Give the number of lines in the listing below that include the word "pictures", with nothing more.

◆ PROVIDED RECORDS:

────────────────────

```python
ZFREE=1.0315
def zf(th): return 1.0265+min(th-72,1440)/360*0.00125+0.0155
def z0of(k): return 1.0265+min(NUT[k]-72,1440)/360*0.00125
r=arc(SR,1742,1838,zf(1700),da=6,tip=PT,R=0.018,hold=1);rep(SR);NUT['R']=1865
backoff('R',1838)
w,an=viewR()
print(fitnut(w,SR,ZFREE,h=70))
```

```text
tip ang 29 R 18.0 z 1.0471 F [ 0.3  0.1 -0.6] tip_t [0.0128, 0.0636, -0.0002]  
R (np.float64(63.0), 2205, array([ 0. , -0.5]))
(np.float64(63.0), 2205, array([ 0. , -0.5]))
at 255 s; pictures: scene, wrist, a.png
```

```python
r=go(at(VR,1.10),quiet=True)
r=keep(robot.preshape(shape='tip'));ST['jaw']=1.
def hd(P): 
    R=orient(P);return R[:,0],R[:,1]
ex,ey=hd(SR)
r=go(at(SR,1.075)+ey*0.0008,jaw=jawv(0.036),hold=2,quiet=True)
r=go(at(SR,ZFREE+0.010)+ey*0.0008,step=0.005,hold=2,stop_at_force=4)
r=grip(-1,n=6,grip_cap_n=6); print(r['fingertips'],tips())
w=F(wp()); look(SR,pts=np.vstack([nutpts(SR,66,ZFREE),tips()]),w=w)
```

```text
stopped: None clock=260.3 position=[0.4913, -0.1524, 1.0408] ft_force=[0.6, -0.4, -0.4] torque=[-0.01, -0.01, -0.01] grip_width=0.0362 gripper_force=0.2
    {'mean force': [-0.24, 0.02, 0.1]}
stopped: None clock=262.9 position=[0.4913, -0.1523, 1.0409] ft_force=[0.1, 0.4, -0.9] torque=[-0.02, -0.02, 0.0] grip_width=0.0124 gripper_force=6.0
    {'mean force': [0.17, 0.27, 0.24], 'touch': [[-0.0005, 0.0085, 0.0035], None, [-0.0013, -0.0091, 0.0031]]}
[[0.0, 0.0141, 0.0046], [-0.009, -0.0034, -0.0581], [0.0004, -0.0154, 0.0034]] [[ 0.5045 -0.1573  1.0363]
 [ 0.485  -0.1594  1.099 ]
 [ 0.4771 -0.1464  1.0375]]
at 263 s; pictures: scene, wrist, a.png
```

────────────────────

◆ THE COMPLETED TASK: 2